My favorite "title in search of a story" at the moment is Granny and the Tranny. First runner-up is House of Whacks.
 
I find the title usually kicks me off and a good title will just give me the story.

Quite often it's song titles. I'll be listening to something and a line from the song or the song's name will give me the story. My problem is cutting down the ideas to one I can really focus on.
 
Said the Hubble Telescope engineer to his boss - or was that an imperial / metric mistake?

Was there a problem with Hubble, too? In 1999 there was a satellite that was supposed to go into orbit around Mars. Instead, it burned up in the Martian atmosphere because someone crossed up feet and meters.

The story I'm working on now has a working title (in my sig) but I doubt now that I'll stick with it. It has gained a short description/subtitle that will probably stay. I leave tags to the end, but aside from that the title is about the last thing I pin down.
 
Was there a problem with Hubble, too? In 1999 there was a satellite that was supposed to go into orbit around Mars. Instead, it burned up in the Martian atmosphere because someone crossed up feet and meters.

They misaligned the mirror by 1.3mm which is huge. For a telescope mirror. Sequence of errors that's fascinating to read, as is how they corrected it.
 
They misaligned the mirror by 1.3mm which is huge. For a telescope mirror. Sequence of errors that's fascinating to read, as is how they corrected it.

Yes - a fair number of Shuttle missions to put on what was, in effect, a pair of glasses.
 
Yes - a fair number of Shuttle missions to put on what was, in effect, a pair of glasses.

That's ringing a bell.
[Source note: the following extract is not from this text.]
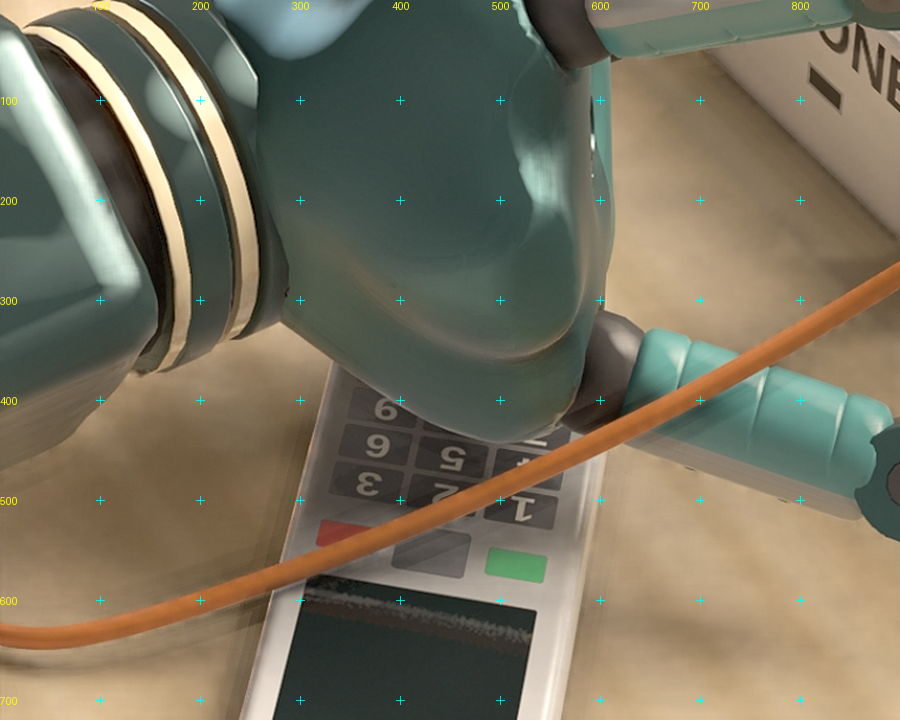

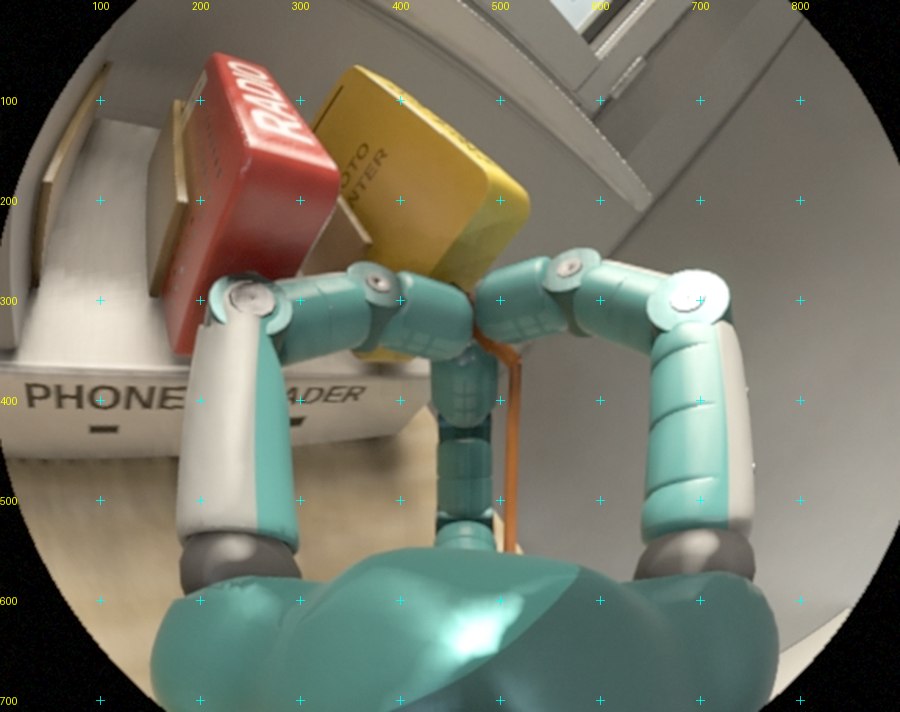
At least there was a fix. The Martian orbiter was a loss. Coordinating units seems like a low-level supervisory job, but apparently one that wasn't done.

And titles! Titles make the man. Or is that ties? I don't know. I forget.
 
Probably 10 to 20 percent of my stories start with the title. Three of my published stories started that way (little red rides the hood, over the sink, and oil can).